Brains-n-brawn pique me to take a closer look at what Microsoft Visual Studio and the .NET framework has to offer. Brains-n-brawn is a spectacular site with lots of projects which the author has written herself. Because I was really impressed with what I saw, I downloaded Visual C# 2005 Express Edition today to play around with it. I have yet to find out whether this uses features of C# 2.0 as mentioned here. As a college student, I have access to Visual Studio 2003 as part of the MSDN Academic Alliance Program but I am really interested to see how much better C# 2.0 is compared to its previous incarnations.

Well, Visual C# 2005 Express Edition (that is really a mouthful!) downloaded fine into my computer. Surprisingly the download was only about 50MB without the extra documentation but it required a whopping 800MB to install. And this includes only Visual C# Express Edition and the SQL Express Edition. I kind of expected Microsoft to try and bundle something along, and true enough, SQL Express Edition was part of the deal. Also, there was enough hints at ASP.NET and other Microsoft technologies that you could sense that Microsoft was trying really hard to tie you down to their technologies. There is hardly any mention of open source alternatives and how Visual C# interacts with them. Not that it was unexpected. Also, you could optionally not install SQL Express Edition but knowing Microsoft, some of the examples are bound to require it so might as well do it now.

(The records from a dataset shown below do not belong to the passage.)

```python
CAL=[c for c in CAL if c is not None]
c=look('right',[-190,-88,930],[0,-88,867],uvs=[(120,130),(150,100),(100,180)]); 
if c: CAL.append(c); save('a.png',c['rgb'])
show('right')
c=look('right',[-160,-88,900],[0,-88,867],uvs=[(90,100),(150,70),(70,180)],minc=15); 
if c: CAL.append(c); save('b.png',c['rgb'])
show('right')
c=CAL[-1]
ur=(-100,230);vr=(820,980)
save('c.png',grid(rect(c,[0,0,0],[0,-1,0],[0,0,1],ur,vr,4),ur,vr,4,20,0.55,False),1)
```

I have never used Visual Studio before because it is very much oriented toward Windows development. So, I was pleasantly surprised with what it has to offer. As usual, there are some annoying feature that I would like to customize but do not know how yet. But there are good features as well. First, its speed. It performs as snappy as Xcode does for code completion and indentation. It is definitely more snappy than the sluggish and memory hungry Eclipse. Also, their integrated help browser is really nice.

Anyway here is what I do not like so far. Of course, I am sure that there must be some way to alleviate these feelings of annoyance once I get used to the program.

Code Completion
Code Generator

And now what I like:

Overloaded Methods

So what have I done with it? Nothing much yet. Did a simple HelloWorld console program. And also a simple web browser following the instructions here. While I still don't like the idea that it is so tightly integrated with Microsoft's other tools, I do feel that learning C# would be beneficial. And it would be nice to actually see what .NET is all about for myself.